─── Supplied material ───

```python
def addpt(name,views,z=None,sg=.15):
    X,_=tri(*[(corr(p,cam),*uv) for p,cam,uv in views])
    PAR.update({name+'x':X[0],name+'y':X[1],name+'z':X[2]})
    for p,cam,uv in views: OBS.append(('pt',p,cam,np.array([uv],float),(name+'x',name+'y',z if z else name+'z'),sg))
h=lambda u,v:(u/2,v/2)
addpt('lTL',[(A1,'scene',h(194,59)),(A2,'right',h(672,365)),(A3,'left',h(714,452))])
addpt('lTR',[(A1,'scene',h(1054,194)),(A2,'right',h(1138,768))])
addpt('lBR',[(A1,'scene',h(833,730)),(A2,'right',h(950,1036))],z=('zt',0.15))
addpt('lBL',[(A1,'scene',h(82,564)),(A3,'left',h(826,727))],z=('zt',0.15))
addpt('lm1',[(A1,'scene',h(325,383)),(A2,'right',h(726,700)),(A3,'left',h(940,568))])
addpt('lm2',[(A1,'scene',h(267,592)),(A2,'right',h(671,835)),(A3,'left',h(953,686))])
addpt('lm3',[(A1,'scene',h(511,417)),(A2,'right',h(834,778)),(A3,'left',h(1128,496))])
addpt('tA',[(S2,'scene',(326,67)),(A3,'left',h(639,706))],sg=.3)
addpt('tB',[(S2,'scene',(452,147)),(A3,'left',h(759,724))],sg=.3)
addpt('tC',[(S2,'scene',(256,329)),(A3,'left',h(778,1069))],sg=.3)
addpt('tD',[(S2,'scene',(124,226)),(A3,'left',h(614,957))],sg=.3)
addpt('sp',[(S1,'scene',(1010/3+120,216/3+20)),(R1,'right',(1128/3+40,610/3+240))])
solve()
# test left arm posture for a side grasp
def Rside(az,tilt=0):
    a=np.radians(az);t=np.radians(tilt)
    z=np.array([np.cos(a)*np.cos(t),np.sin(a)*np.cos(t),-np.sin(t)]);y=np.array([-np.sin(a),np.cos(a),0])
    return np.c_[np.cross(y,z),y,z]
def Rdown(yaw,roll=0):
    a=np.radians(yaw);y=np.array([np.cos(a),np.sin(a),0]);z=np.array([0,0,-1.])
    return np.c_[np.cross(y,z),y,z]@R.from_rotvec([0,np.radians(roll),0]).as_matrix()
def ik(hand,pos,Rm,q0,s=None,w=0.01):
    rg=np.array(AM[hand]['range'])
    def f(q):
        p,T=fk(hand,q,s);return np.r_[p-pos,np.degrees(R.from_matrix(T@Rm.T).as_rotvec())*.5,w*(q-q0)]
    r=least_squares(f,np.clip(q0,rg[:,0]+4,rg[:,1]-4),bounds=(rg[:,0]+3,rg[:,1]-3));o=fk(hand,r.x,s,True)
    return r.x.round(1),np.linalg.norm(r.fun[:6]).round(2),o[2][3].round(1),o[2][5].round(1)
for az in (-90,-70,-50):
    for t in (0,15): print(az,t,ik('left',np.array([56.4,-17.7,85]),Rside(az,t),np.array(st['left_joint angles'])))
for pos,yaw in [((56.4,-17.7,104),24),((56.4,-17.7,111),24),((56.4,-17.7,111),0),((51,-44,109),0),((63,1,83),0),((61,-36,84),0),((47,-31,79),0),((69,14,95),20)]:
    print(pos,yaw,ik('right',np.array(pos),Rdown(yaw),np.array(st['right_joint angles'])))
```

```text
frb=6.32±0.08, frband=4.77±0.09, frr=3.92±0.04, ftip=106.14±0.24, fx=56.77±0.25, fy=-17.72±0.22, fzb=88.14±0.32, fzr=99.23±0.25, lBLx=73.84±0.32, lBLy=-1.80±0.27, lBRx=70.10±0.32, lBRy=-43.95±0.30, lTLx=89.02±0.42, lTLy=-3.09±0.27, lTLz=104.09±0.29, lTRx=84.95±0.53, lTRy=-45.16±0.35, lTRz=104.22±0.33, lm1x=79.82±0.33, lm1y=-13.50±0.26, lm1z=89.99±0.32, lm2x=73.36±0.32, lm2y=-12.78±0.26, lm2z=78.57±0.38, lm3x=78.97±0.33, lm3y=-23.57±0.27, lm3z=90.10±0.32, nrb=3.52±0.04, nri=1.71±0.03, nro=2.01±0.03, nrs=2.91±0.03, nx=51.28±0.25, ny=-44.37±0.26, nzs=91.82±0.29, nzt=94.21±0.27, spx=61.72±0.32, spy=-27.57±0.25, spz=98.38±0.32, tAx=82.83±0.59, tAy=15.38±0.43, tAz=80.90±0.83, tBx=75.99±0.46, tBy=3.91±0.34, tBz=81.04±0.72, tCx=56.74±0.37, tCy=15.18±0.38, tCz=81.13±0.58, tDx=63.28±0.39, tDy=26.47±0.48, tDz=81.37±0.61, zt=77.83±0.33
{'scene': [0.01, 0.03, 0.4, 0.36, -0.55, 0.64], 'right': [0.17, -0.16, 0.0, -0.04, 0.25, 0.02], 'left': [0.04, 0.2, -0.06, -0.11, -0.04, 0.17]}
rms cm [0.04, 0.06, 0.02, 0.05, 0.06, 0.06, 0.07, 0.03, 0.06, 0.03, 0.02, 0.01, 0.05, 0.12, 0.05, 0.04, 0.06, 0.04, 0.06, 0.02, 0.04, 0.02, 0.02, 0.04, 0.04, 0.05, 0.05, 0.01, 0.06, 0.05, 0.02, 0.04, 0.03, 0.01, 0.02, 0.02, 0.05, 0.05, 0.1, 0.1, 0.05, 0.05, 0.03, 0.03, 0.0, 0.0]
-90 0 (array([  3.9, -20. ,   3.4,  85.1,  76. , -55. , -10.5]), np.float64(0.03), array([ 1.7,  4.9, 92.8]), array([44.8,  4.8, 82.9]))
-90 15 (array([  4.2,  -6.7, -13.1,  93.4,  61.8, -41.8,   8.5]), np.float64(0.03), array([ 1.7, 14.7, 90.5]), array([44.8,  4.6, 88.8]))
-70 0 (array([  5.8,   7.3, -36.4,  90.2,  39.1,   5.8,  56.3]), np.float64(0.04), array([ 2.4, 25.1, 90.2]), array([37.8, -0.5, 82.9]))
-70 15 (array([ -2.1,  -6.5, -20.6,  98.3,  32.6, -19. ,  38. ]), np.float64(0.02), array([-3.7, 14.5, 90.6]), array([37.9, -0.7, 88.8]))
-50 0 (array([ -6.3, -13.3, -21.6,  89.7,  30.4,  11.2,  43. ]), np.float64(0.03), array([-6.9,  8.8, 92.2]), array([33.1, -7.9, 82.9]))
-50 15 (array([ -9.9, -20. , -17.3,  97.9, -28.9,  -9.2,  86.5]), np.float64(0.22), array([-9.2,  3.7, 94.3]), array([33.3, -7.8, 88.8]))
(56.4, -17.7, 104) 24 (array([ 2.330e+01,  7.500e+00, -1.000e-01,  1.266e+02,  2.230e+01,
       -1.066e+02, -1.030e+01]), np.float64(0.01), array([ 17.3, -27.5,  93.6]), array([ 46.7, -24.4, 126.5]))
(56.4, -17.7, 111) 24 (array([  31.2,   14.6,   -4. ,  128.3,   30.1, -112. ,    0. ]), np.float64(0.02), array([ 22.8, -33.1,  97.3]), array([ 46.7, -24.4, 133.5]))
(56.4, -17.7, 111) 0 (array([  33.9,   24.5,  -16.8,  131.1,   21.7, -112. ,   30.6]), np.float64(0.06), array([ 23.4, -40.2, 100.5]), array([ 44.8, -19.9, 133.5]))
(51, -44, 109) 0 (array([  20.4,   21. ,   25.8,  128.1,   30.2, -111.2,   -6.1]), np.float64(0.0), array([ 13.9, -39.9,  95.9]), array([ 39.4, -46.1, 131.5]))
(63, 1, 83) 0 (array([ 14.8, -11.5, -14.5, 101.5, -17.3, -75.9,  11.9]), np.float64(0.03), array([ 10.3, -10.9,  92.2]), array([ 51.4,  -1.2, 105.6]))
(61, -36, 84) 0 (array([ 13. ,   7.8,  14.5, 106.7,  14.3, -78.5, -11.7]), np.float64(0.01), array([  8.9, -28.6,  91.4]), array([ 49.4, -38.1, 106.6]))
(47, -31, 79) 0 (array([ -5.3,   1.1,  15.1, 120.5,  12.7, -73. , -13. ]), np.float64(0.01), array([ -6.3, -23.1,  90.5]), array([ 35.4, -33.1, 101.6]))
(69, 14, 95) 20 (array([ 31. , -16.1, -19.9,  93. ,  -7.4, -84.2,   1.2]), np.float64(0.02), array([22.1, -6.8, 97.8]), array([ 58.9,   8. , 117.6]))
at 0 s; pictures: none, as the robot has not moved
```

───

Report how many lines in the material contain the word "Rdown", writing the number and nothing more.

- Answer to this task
2